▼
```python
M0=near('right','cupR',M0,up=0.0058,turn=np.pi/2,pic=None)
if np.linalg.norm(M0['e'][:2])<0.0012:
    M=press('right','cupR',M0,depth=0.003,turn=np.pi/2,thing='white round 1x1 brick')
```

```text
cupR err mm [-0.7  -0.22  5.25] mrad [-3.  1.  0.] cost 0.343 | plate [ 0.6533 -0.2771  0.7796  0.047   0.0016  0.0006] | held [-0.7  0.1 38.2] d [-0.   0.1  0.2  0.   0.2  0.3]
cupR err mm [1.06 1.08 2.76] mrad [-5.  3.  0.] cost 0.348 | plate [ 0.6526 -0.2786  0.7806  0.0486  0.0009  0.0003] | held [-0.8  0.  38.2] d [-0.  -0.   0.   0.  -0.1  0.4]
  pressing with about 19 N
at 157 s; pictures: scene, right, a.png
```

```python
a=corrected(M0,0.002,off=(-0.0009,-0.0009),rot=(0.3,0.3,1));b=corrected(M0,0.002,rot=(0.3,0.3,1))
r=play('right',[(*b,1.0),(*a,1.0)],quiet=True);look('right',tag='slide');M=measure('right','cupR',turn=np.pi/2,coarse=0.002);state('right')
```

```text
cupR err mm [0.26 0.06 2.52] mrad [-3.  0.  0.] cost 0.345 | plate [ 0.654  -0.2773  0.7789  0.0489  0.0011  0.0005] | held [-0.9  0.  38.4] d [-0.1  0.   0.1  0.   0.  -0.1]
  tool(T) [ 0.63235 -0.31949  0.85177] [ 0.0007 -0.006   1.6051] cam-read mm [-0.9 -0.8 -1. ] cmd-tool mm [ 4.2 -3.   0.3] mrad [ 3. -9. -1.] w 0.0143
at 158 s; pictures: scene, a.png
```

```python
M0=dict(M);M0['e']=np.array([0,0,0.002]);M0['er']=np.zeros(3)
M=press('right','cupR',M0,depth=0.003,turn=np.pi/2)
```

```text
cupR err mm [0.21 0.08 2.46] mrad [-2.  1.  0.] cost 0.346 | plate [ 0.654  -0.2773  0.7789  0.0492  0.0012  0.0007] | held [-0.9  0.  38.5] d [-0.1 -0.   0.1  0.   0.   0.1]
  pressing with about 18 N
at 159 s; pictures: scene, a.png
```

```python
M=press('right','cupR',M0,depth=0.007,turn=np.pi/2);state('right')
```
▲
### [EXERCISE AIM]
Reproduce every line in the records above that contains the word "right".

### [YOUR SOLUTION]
M0=near('right','cupR',M0,up=0.0058,turn=np.pi/2,pic=None)
    M=press('right','cupR',M0,depth=0.003,turn=np.pi/2,thing='white round 1x1 brick')
at 157 s; pictures: scene, right, a.png
r=play('right',[(*b,1.0),(*a,1.0)],quiet=True);look('right',tag='slide');M=measure('right','cupR',turn=np.pi/2,coarse=0.002);state('right')
M=press('right','cupR',M0,depth=0.003,turn=np.pi/2)
M=press('right','cupR',M0,depth=0.007,turn=np.pi/2);state('right')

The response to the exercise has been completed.